Meine Ziel: Eine Distanz von 2.420 so mal eng hintereinander geparkte Boeing-747-Flugzeuge.
So nahm der Zug also Anlauf für diese Herausforderung und legte die ersten 1.260 Jumbolängen in knappe 20 Minuten zurück.
Auf dem Leuchtschriftdisplay im Wagon wurden den Passagieren stolze 300 km/h angezeigt.
Schön.
Aber dann begann eigentlich das Verhängnis. Der Zugführer hatte sich wohl verausgabt. Der Zug schlich dann an den letzten 1.160 Jumbolängen in 50 Minuten vorbei.

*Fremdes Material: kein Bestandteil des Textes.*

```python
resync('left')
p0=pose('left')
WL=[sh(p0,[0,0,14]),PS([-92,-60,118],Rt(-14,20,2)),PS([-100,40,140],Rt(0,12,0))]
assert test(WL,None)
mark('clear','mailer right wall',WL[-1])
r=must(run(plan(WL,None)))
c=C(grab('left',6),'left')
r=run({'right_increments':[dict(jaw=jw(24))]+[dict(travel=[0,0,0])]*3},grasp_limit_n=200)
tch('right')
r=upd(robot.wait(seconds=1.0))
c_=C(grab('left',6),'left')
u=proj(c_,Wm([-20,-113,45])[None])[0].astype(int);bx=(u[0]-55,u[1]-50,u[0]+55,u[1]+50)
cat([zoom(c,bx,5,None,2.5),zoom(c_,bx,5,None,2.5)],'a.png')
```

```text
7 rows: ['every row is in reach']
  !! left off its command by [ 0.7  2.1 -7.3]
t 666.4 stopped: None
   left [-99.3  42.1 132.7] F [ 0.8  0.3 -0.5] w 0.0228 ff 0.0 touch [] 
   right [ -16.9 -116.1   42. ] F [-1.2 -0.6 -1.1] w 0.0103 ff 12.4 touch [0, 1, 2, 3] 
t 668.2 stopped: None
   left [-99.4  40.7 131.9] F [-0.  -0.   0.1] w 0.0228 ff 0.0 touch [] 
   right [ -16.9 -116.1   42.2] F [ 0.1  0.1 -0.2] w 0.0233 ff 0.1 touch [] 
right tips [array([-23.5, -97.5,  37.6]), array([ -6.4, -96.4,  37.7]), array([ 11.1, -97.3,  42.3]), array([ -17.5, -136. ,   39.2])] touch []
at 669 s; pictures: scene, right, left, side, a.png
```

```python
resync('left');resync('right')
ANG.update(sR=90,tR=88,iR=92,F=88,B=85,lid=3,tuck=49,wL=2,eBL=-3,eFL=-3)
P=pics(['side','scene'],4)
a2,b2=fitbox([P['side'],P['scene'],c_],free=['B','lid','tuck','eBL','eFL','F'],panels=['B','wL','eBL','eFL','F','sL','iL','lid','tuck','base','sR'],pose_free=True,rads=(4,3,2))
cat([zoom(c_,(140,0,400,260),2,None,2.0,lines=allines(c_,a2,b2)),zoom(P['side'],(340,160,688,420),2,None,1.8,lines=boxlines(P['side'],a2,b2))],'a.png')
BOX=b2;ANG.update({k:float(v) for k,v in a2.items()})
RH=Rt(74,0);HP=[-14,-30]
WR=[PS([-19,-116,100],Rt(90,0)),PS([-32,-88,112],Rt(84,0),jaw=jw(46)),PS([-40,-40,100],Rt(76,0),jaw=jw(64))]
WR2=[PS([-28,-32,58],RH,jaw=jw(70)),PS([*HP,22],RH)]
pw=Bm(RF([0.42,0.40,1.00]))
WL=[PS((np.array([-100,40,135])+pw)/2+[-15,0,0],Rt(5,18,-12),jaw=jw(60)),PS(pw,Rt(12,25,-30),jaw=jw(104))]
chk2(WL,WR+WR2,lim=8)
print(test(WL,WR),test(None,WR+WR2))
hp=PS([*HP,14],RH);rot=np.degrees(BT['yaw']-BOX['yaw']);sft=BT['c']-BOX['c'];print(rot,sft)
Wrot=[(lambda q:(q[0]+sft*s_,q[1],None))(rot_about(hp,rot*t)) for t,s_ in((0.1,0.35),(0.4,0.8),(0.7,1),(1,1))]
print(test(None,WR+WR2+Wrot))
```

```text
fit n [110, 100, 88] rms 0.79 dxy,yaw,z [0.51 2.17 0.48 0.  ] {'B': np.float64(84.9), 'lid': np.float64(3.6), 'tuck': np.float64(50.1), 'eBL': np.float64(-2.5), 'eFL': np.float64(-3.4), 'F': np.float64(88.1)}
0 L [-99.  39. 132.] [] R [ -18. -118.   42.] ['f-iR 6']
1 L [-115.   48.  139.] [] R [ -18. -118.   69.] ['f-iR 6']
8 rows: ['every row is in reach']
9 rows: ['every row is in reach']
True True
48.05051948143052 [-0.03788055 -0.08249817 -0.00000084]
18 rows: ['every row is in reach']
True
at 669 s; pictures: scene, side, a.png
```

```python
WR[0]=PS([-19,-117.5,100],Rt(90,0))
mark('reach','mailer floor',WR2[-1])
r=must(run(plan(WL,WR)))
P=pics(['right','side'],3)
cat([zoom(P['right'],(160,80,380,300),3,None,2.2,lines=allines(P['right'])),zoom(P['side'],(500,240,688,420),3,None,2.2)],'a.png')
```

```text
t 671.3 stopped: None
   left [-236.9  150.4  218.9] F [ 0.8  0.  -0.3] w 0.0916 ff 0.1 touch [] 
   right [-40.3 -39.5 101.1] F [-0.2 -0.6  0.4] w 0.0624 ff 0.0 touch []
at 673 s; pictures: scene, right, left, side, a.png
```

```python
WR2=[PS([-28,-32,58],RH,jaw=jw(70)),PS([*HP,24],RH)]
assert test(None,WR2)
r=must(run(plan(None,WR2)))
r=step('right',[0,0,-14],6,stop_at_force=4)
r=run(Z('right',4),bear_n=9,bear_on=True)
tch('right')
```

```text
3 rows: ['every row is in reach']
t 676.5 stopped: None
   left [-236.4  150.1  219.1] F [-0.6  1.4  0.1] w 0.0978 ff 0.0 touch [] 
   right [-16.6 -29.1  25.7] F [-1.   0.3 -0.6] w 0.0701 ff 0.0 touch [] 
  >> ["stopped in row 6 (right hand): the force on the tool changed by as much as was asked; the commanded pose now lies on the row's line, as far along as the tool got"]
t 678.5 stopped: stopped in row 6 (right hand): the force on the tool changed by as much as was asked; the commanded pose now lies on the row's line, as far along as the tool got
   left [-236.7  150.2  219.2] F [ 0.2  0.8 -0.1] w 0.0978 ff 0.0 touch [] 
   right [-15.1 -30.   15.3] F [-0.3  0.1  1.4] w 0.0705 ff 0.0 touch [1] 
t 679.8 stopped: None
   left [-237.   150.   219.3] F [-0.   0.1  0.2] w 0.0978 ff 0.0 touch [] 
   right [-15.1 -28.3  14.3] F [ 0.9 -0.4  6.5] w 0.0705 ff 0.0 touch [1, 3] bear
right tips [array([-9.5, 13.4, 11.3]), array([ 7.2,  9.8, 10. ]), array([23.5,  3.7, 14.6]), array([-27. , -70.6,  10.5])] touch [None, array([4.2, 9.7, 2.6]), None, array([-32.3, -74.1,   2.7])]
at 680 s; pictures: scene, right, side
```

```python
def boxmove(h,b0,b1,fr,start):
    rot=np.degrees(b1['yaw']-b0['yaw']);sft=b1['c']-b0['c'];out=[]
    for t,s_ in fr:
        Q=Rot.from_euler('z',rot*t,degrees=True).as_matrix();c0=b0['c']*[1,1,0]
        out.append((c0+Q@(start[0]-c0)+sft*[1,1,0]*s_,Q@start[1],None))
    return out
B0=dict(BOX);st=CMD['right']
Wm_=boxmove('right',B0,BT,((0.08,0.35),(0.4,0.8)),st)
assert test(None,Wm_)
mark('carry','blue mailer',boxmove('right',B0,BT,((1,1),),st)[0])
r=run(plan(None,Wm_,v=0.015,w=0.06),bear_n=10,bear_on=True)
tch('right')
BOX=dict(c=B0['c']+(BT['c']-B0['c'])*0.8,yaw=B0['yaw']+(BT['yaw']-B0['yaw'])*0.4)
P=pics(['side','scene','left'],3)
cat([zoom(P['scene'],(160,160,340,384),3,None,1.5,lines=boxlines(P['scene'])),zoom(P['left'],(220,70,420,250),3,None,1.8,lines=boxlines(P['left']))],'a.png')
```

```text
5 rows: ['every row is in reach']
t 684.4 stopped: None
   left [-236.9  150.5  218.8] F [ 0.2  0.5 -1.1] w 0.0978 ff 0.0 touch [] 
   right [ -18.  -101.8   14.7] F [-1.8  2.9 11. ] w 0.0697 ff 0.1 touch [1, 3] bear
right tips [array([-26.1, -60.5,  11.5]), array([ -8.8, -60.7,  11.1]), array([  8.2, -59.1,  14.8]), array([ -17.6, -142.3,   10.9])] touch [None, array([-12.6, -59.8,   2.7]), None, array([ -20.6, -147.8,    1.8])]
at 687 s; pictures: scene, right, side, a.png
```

Manchmal hielt er auch zum Verschnaufen an.
Totaler konditioneller Einbruch? War wohl ohne Blutdoping unterwegs, oder was? Oder hat die Bahn schon Stau auf dem Schienennetz vor Ballungszentren?
Die Bahn ersparte den Insassen weitere Informationen über die dabei unstolz erreichten Geschwindigkeiten.
Ob der ICE-Zug in der Zeit dann auch noch von Schmetterlingen überholt wurde, konnte ich leider nicht feststellen. Die Wagon-Scheiben waren ungeputzt.
Und solche schwindelerregende Geschwindigkeiten haben dann auch ihren Preis: Drei Minuten Verspätung.
Was sagt man da als Reisender?
Glück gehabt.
Zumindest habe ich noch nie so schnell und in Erdnähe meine Musik gehört … ;)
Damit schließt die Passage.